Being a western female rope top in Osaka Japan.
緊縛師 (Kinbaku-Shi): 緊縛 (Kinbaku) meaning “bind tightly” and 師 (Shi) meaning “teacher; master;”. Generally defined as “Japanese Bondage Master”.
(Orginaly posted on Vice: http://www.vice.com/en_ca/read/photos-of-the-australian-woman-trying-to-make-it-in-japans-rope-bondage-scene)
I first met Milla Reika in Osaka, Japan, 2009. New to the country, she overheard me bragging to my friends about a Japanese rope bondage show that I had been invited to. Upon hearing the word “shibari”, this Australian skater girl almost begged me to take her with me. I did.
Seven years later, as we [catch up for a drink at a local cafe], I find myself staring at the self-assured woman with a cigarette in one hand and a coffee in the other, marveling at what Milla Reika has become.

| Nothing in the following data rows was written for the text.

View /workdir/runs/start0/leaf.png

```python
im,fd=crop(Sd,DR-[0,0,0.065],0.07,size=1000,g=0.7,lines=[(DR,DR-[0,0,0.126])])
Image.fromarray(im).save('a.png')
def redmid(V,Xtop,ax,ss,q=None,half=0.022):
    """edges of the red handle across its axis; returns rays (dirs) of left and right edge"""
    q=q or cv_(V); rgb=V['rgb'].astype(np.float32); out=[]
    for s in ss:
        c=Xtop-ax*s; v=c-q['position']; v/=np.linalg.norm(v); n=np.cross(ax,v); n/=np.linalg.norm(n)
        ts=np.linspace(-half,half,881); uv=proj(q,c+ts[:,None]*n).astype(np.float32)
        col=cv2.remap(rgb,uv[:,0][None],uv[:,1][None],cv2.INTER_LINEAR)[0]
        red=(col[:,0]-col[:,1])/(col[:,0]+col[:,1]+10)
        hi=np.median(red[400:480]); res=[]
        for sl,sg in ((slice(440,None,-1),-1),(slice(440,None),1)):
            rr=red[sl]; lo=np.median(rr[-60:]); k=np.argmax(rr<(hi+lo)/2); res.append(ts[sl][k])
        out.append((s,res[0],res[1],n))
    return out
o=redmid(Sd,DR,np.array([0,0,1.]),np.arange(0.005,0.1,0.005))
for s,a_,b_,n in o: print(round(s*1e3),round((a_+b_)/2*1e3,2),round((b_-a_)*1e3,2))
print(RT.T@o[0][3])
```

It’s been a long road to self-actualization for Milla Reika, and the road has had a few kinks in its path. Reeling from the intense exhilaration of that first shibari show, Milla threw herself into learning the art with the sort enthusiasm that only comes with youth. She spent hours studying the knots, ties and history of shibari, and we even tried our hands at photographing the art, but things only really took off when she walked through the doors of renowned S&M club Matrix After talking with the Mama-San about her interests, she was offered a job right there and then Too busy to teach Milla herself, the Mama-San recommended her to other rope masters in Osaka. Only a few months later, with coaxing from her mentors, she began performing locally around the city.
A year later, Club Matrix had closed it doors. The Mama-San would not reopen the club, no matter how much Milla argued for it—but instead, to Milla’s surprise, the Mama-San turned the keys over to the younger woman and told her to take over. Milla gladly accepted.
The male-dominated scene was jolted by the arrival of this young Australian girl not only topping, but running her own club. Her presence generated equal amounts of interest and reservation, and as well as navigating the shibari scene and learning Japanese business protocol, Milla had to earn the respect of the community. It wasn’t easy.
Milla quickly begun to receive attention for her performances, even from respected Riggers. Her performance skills, however, didn’t help the business of running a club. With limited industry experience, no networks and no history in the scene, Milla struggled to keep the Matrix afloat, and in 2015 the club closed its door for the second, and final, time. The rise of Milla Reika, though, shows no signs of stopping.
Milla and I meet at a cafe in Amemura (American Village, Osaka). She has just returned from a 6-month trip back to Australia, to reset and regroup, and today, she looks as commanding as she ever has. Detailing an exhausting schedule of photoshoots, performances and guest appearance, Milla looks anything but tired.
“What I am aiming for is to broaden my horizons here in Japan by connecting with people from more varied genres and collaborate with them in performances at more non-SM related events”
Over the next week, I am given the rare opportunity to tag along with Milla as she reintegrates herself back into the Osaka rope bondage scene, my trusty camera in hand. And, like everything about Milla Reika, the first Western female Rigger to rise to the top of the Osaka bondage community, it was eye-opening.
Not all rope is created equal. Jute is the most popular rope in Japan for Shibari. A rope artist considers their rope to be an extension of themselves. They take a great deal of care in selecting It. For Milla, she bought this bundle in bulk so that she can cut and treat it herself.
After cutting and stretching the rope Milla uses an open flame to burn off all the frayed bits for a clean and smooth length.
Milla finishes treating her rope by by working in a little bit of horse oil for the desired feel and texture.
The streets of Shinsaibashi Osaka are layered with a rich selection of bars and restaurants. Milla and her model 此羽（Konoha） double check the address of the event space that they will be performing in.
The connection between bottom (the person being tied) and top (the person doing the dying) is paramount. Without that emotional connection a performance would feel cold and mechanical. Shibari very much is like a dance between top and bottom.
A combination of pain, pleasure and sensory deprivation
Mila untying her 此羽（Konoha） after after a performance
Twice a week Milla runs a rope salon where people can come to socialize, watch performances, learn and practice. Here Milla is demonstrating a variation of a box time for one of her patrons.
Close up on a of a Takate-Kote tie often this term is shortened in the west to simply TK.
Detail of a carabiner which are often used in suspensions where you suspend part or all of the model above the ground.
Milla closely inspecting her model and her rope during a performance at a local club in Umeda Osaka.
The final act of Milla’s performance this evening is a “nyotaimori” (often translated as “female body arrangement”—is the practice of eating sushi off a woman’s naked body)
In this case she used little desserts instead of sushi and offered them to the crowd.